La catástrofe que desbarató Venezuela –el cómputo final de muertos puede llegar a 20.000 y aún más– mereció dos lecturas políticas inmediatas y, sin duda, precipitadas. La primera: los terremotos del 24 de junio hundirían en una crisis insalvable al Rodrigato (los hermanos Delcy y Jorge Rodríguez, figuras centrales de la dictadura y amiguísimos, recuerden, de Rodríguez Zapatero) que conduciría necesariamente a un cambio de ruta del gobierno de los Estados Unidos y a una convocatoria electoral a medio plazo. La segunda: los escombros y los muertos representan una oportunidad excepcional para los hermanísimos y sus subalternos inmediatos porque nada mejor que una crisis telúrica y arrasadora para unir al país y cimentar un liderazgo. Las dos hipótesis han quedado invalidadas. Delcy Rodríguez y su corte de jalabolas son criminales en todo, incluyendo en su incapacidad flagrante de afrontar una situación terrorífica como esta. Pedir a Delcy liderazgo es como intentar sacar un cubata –a la presidenta encargada le gustan mucho los cubatas– de una piedra. Pero no conviene olvidar que el virreinato de los Rodríguez carece de alternativa. La oposición se divide en dos grupos: los corrompidos por el gobierno y los que buscan que el gobierno los corrompa de una vez. María Corina Machado ha defraudado todas las expectativas y sigue en el exterior, porque el valor que demostró resistiendo al chavismo sin salir del país se ha tornado en pasividad ronroneante frente a la voluntad de Donald Trump. Machado se ha rodeado de canallas e indeseables. ¿Y las fuerzas armadas? No cabe esperar un golpe de Estado. Corren rumores sobre generales, almirantes y coroneles a los que se les ha triplicado el sueldo y ahora los cobran en dólares, aparte de las coimas y otras fuentes de ingresos que no les han sido retiradas. Si te insubordinas ahora los yanquis te mandan dos regimientos de marines –a solicitud de Delcy mismamente– y no solo perderás la carrera, sino también el pescuezo.

Todos nos preguntábamos, asombrados, por el destino de Diosdado Cabello, ministro del Interior y dueño y señor de los servicios de inteligencia, recalcitrante chavista de primerísima hora y secuaz leal de Nicolás Maduro. El asombro ha sido –una vez más– una señal de ingenuidad. Cabello, después de varias semanas donde alternaba desapariciones y actitudes equívocas, se ha pasado al virreinato. Estados Unidos sigue ofreciendo una recompensa de 25 millones de dólares por su captura y entrega a Washington, pero Cabello, en los últimos meses, ha demostrado sobradamente su voluntad de colaboración, su adhesión al Rodrigato, su ambición de servir a Donald Trump. Ya no plantea retos. Como Delcy y Jorge, ya nunca se refiere a Maduro encarcelado en Nueva York.

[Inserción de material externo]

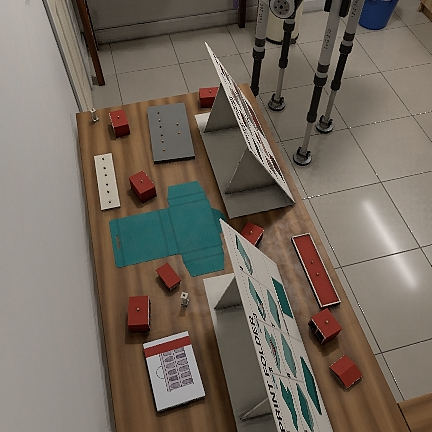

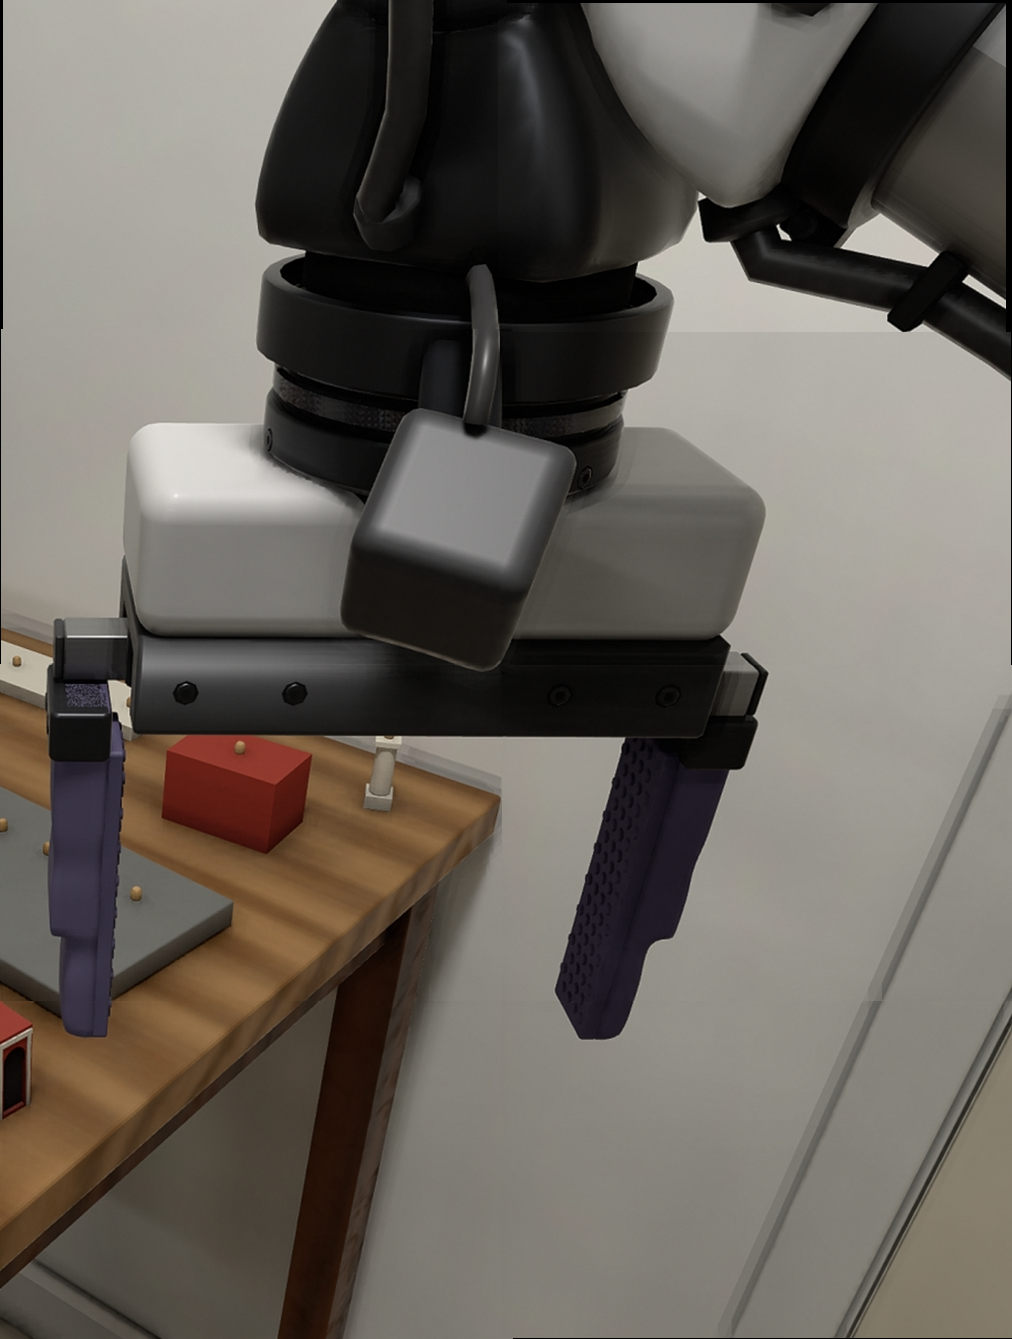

Hace pocos días fue fotografiado saludando y conversando como panas con el general Francis Donovan, jefe del Comando Sur, y John Barret, encargado de negocios de Estados Unidos en Venezuela. Cabello, como Delcy o Jorge, no es más que basura excremental, y a las bellas prendas que siempre le han adornado se ha unido la de traidor. Un traidor polivalente: ha renegado de su comandante en jefe, a su proyecto político, a la independencia de su país. El círculo del gobierno virreinal se ha cerrado con el nombramiento más importante de los que ha realizado últimamente: José David Cabello, hermano de Diosdado, presidirá la sociedad estatal Petroquímica de Venezuela, que coordinará sus funciones con Héctor Obregón, presidente de Pdvsa desde marzo con autorización directa de los gringos.

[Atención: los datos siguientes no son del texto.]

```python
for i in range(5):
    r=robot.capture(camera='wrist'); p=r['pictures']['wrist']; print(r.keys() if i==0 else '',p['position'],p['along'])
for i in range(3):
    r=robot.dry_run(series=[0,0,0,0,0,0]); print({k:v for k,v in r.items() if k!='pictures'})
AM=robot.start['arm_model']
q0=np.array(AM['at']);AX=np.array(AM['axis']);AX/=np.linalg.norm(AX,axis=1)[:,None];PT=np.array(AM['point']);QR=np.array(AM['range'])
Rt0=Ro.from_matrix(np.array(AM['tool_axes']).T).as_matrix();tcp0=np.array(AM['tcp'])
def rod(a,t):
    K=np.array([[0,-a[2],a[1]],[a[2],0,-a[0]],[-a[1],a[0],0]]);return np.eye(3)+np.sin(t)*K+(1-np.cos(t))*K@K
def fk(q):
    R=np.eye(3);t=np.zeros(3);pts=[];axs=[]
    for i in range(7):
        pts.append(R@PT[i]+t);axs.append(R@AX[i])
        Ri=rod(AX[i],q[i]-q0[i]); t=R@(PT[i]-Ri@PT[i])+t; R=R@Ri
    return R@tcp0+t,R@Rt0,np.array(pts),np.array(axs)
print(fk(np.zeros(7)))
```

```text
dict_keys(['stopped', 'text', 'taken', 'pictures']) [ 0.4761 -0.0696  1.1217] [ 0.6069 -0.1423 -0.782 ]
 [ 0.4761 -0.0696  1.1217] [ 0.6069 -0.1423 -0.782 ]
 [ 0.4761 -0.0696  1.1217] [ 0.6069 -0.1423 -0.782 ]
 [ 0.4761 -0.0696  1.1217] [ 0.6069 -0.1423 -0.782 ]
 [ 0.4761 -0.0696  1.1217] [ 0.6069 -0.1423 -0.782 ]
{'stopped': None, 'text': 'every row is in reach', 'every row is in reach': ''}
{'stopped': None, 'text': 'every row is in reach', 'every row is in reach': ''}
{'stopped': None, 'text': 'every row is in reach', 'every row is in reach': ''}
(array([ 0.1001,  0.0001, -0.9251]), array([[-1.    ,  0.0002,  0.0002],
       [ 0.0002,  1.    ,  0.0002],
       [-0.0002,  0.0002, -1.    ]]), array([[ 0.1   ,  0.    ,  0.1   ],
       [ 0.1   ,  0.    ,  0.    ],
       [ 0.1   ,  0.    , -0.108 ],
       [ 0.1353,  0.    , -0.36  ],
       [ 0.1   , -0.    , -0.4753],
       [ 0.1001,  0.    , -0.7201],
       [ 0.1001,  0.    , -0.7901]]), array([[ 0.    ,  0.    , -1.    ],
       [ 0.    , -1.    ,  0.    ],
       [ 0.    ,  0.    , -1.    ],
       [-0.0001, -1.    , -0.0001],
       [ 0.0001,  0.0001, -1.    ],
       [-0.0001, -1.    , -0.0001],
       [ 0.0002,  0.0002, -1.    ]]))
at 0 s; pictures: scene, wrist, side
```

Todas estas alimañas no saben gestionar, solo robar, pero a Trump le interesa exclusivamente que salgan con puntualidad los petroleros de la cuota del 25 de la producción de hidrocarburos hacia Estados Unidos. El país hecho cenizas, sin ejército leal y profesional, sin recursos suficientes para su reconstrucción, sin un liderazgo político y una administración mínimamente solvente, va a caer en un abismo histórico que durará décadas. La Venezuela que aún reconocíamos bajo las muescas y el latrocinio chavista no volverá. Vemos cómo se desintegra en directo.